Nous émouvoir devant la fatalité
Ces coeurs brisés ont la faculté de nous émouvoir en faisant vibrer notre besoin d’accomplissement, et notre indignation devant la fatalité. Assister comme témoin à une rencontre et à la naissance de l’idylle transporte de joie. Ensuite demeurer impuissant devant l’adversité, que celle-ci s’appelle la haine entre deux familles, la femme déjà promise, le Devoir ou la Mort, est accablant. Tiraillé, le spectateur demeure extérieur aux événements, et sa compassion ou son indignation restent sans effet sur l’implacable déroulement du drame. En dépit sa proximité avec le couple protagoniste, il reste hélas comme bâillonné et ligoté face au déchaînement d’hostilités. Il aimerait crier pour tout arrêter, revenir en arrière. Mais c’est impossible, on ne lui rend la main que lorsque le drame s’est accompli. Il ne reste alors que les larmes pour pleurer, et une voix pour crier à l’injustice. Avec un matériel de départ de qualité, une bonne partition tire une émotion maximale en alternant moments intimistes et moments forts.
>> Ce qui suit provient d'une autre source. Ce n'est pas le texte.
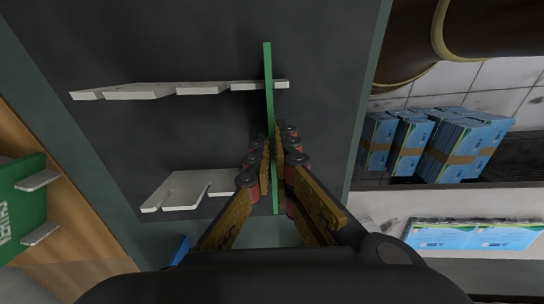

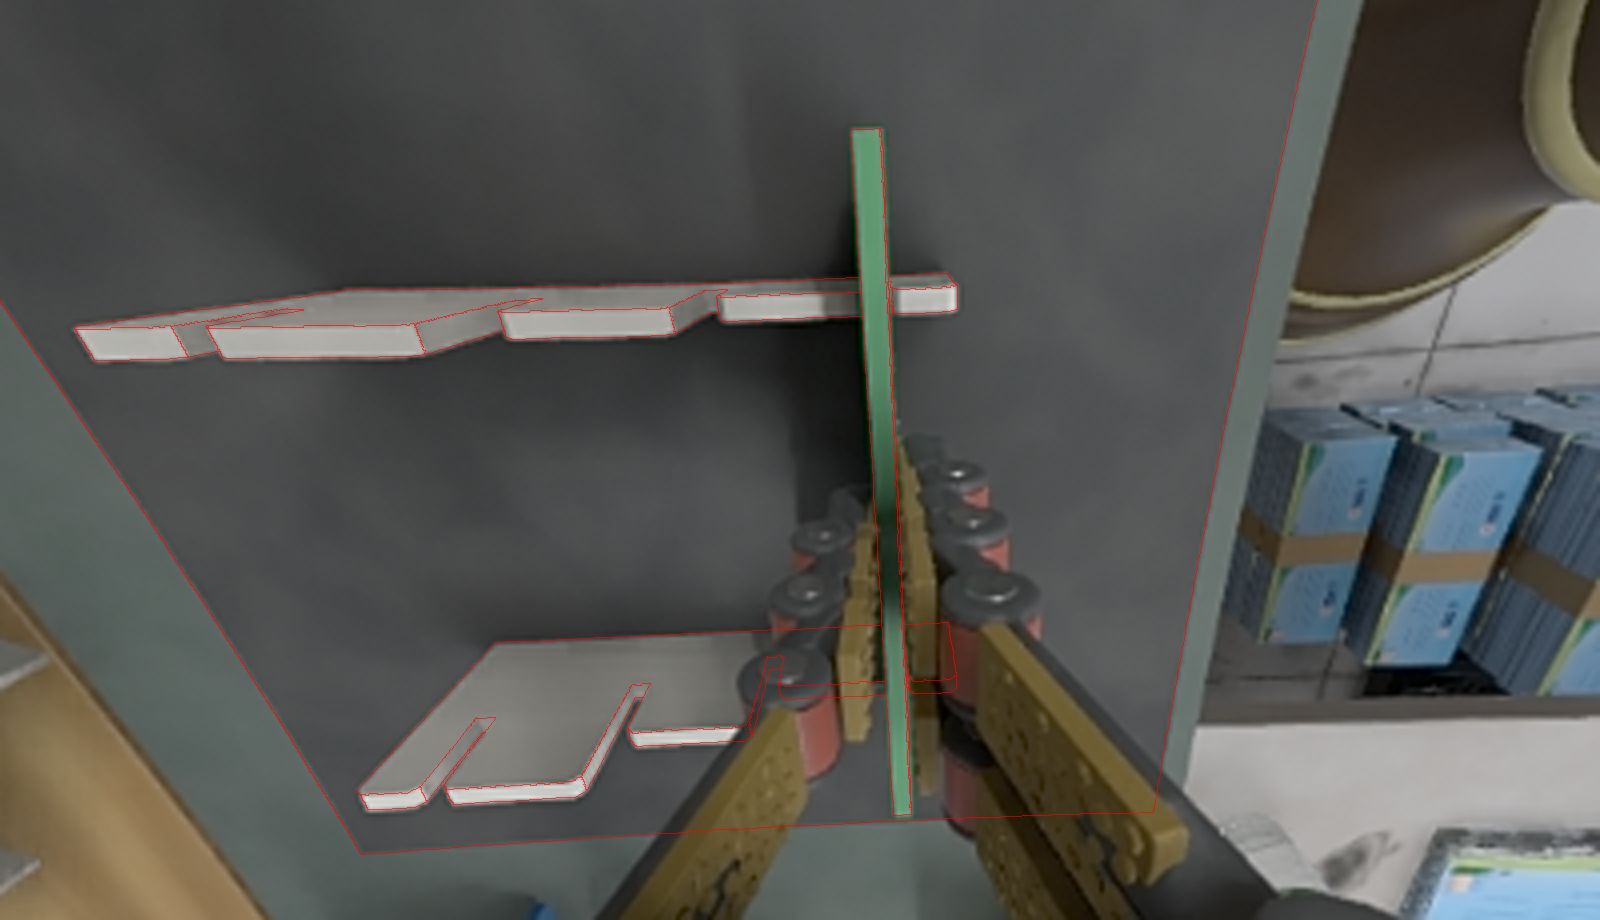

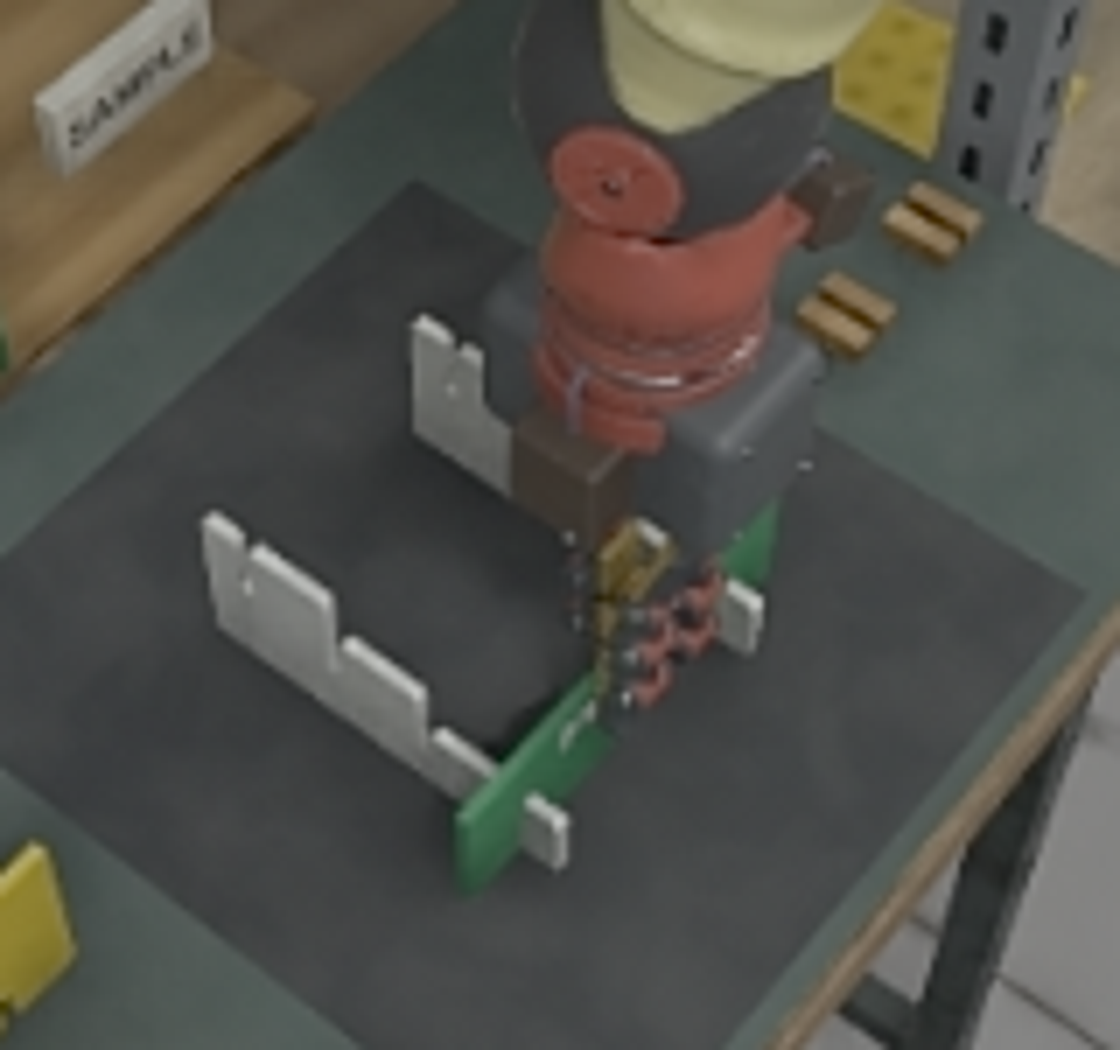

Il n’y a pas que chez les nobles et les nantis qu’on souffre d’amour. À l’instar de Roméo poussé à s’éloigner de Juliette à cause des rivalités entre les familles, des obstacles se dressent aussi parmi les humbles. Puisant aussi ses origines dans la pièce de Shakespeare, West Side Story (1957) dénonce le racisme entre blancs et portoricains comme la source du gâchis entre Tony et Maria. Madame Butterfly (1905) de Puccini, sa descendante Miss Saigon (1989) de Boublil-Schönberg, baignent dans les mêmes eaux thématiques. Ensemble, ils dénoncent le pouvoir destructeur de la différence érigée en barrière. Le racisme, la haine tuent, et la fleur fragile de l’amour n’y résiste pas. Et si l’exemple tragique de ces protagonistes avaient contribué à assagir les foules ? On peut le penser: au-delà de la Mort, leur souvenir vit tendrement dans le coeur de chacun de nous.
Et en musique et chansons, le message est encore plus bouleversant
Le drame survient aussi lorsque l’amour intense s’aventure vers des rives inconnues. Le maure Othello, dans l’opéra de Verdi Otello (1887) d’après Shakespeare, est indéniablement amoureux de son épouse Desdémone. Mais manipulé par l’infâme Iago, il en vient à douter de l’honnêteté de celle-ci et la tue. S’apercevant de la méprise, il ne lui reste qu’à assumer son désespoir: La jalousie a accompli son oeuvre néfaste. Du côté de Broadway, Passion (1994) de Stephen Sondheim, explore l’étrange relation d’une femme laide et passionnée qui déclare son amour à un bel officier déjà comblé par ailleurs. Surpris, ce dernier confesse ne jamais avoir connu une relation d’une telle intensité. La beauté, et l’amour qu’elle inspire, résident non dans l’enveloppe charnelle comme on le croit, mais dans les âmes. Malade, la femme laide succombe, en ayant marqué à jamais son partenaire. Autres temps, autres lieux : Dans la province française, à Cherbourg exactement, une jeune femme et un jeune homme auraient aimé vivre simplement leur aventure. Mais voilà, on est au tournant des années 50–60 et lui doit partir pour l’armée en Algérie, ignorant qu’elle est enceinte. L’éloignement et la précarité consomment une rupture qu’ils n’ont pas désirée, mais plutôt subie. Les parapluies de Cherbourg (1964 au cinéma) de Jacques Demy et Michel Legrand, s’achèvent amèrement sur le constat d’une idylle gâchée entre deux êtres promis l’un à l’autre. Malgré toutes leurs tentatives pour tenir leur promesse, le destin leur était contraire. Face à cet échec regrettable, le spectateur sort dévasté de l’occasion manquée.
La mort les a empêchés de vivre leur amour aussi longtemps qu’ils l’ont vécue intensément. Mais la trace qu’ils laissent a valeur de leçon. Roméo et Juliette, Tony et Maria, Tristan et Yseult : L’adversité s’est acharnée à les étouffer. Réduits au silence, ces couples tragiques brillent par la beauté de ce qui rassemble : l’Amour. Par la même ils dénoncent la bêtise de ce qui sépare. Leur sacrifice n’a pas été vain car il véhicule le message de fraternité et de tolérance comme prélude à une société meilleure. Et en musique et chansons, le message est encore plus bouleversant.